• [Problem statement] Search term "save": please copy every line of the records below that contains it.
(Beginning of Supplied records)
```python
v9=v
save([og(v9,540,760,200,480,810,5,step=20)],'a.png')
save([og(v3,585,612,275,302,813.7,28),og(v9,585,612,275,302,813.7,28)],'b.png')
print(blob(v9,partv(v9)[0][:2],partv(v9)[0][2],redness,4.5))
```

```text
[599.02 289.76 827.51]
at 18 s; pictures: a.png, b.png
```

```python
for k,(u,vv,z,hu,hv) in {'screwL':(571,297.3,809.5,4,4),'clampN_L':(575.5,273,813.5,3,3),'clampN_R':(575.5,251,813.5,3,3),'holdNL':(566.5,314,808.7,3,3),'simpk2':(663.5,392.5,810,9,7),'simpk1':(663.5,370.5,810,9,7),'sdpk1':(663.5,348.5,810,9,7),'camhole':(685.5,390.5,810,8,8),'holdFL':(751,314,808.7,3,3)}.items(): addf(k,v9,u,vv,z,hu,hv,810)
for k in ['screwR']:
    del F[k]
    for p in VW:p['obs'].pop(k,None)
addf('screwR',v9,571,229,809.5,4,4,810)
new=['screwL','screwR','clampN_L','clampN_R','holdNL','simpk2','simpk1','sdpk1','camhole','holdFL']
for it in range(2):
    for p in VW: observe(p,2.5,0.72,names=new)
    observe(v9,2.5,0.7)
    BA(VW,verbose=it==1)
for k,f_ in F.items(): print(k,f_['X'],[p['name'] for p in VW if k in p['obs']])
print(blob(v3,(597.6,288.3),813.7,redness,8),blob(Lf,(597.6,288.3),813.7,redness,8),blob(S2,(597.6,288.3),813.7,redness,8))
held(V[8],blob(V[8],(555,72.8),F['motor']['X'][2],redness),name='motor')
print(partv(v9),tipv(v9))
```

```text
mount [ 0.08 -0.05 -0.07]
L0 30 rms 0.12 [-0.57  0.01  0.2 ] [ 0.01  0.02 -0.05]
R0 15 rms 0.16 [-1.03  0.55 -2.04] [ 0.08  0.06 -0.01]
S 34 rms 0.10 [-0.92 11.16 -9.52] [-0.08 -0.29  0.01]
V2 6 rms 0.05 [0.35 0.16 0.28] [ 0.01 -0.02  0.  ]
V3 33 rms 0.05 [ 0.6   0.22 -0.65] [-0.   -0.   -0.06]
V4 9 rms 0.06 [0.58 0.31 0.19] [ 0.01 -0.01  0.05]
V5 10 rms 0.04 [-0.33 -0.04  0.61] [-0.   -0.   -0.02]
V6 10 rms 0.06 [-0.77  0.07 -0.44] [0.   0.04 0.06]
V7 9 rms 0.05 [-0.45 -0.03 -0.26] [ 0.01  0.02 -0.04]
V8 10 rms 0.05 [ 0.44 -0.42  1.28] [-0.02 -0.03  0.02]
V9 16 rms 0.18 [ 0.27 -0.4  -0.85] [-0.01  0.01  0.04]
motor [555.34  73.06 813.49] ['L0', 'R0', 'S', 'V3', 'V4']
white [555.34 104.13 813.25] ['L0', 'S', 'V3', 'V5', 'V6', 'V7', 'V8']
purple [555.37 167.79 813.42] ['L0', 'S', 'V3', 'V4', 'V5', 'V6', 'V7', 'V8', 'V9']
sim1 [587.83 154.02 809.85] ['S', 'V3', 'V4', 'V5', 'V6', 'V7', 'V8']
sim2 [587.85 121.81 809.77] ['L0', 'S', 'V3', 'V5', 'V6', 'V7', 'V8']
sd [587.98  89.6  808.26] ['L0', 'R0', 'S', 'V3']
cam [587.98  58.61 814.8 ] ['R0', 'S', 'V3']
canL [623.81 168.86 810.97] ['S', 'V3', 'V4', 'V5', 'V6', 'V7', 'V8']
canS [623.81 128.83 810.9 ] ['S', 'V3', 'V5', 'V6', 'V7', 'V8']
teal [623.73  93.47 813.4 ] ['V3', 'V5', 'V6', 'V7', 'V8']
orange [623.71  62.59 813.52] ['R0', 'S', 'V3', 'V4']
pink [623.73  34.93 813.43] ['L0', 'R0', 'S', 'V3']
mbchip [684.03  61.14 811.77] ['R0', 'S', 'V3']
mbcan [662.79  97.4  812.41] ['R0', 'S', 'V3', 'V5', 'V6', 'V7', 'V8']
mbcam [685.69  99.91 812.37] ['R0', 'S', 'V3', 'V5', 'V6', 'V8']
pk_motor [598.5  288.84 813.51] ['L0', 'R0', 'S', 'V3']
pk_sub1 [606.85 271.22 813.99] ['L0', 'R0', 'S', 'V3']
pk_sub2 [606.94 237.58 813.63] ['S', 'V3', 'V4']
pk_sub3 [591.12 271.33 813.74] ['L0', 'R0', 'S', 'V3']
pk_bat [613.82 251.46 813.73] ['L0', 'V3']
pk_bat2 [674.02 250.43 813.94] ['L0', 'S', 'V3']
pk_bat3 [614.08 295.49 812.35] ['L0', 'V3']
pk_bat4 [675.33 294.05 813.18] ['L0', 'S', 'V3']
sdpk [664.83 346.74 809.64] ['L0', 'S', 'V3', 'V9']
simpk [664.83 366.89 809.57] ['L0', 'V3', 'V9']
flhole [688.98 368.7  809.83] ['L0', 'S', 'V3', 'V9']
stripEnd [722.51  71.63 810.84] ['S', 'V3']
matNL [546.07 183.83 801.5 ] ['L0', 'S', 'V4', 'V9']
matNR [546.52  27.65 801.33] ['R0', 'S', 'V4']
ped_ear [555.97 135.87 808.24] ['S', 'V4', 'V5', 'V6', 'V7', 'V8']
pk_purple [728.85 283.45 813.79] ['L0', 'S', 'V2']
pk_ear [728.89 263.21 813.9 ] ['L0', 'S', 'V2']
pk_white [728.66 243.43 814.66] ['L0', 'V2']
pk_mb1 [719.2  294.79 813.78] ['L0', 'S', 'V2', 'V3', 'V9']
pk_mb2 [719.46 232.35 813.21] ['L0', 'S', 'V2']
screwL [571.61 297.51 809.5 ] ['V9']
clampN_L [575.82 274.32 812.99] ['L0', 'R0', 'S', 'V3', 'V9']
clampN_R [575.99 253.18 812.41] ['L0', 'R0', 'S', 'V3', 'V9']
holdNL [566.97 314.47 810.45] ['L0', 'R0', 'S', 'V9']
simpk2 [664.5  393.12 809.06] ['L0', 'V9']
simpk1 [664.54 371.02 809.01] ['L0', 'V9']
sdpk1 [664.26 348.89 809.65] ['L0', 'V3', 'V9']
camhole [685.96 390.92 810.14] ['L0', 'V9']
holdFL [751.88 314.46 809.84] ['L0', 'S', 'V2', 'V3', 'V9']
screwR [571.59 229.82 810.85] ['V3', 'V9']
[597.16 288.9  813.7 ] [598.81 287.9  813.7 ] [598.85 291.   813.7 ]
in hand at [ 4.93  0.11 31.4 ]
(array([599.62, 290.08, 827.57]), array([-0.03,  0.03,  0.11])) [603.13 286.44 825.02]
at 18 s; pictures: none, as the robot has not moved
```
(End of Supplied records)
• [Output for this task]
save([og(v9,540,760,200,480,810,5,step=20)],'a.png')
save([og(v3,585,612,275,302,813.7,28),og(v9,585,612,275,302,813.7,28)],'b.png')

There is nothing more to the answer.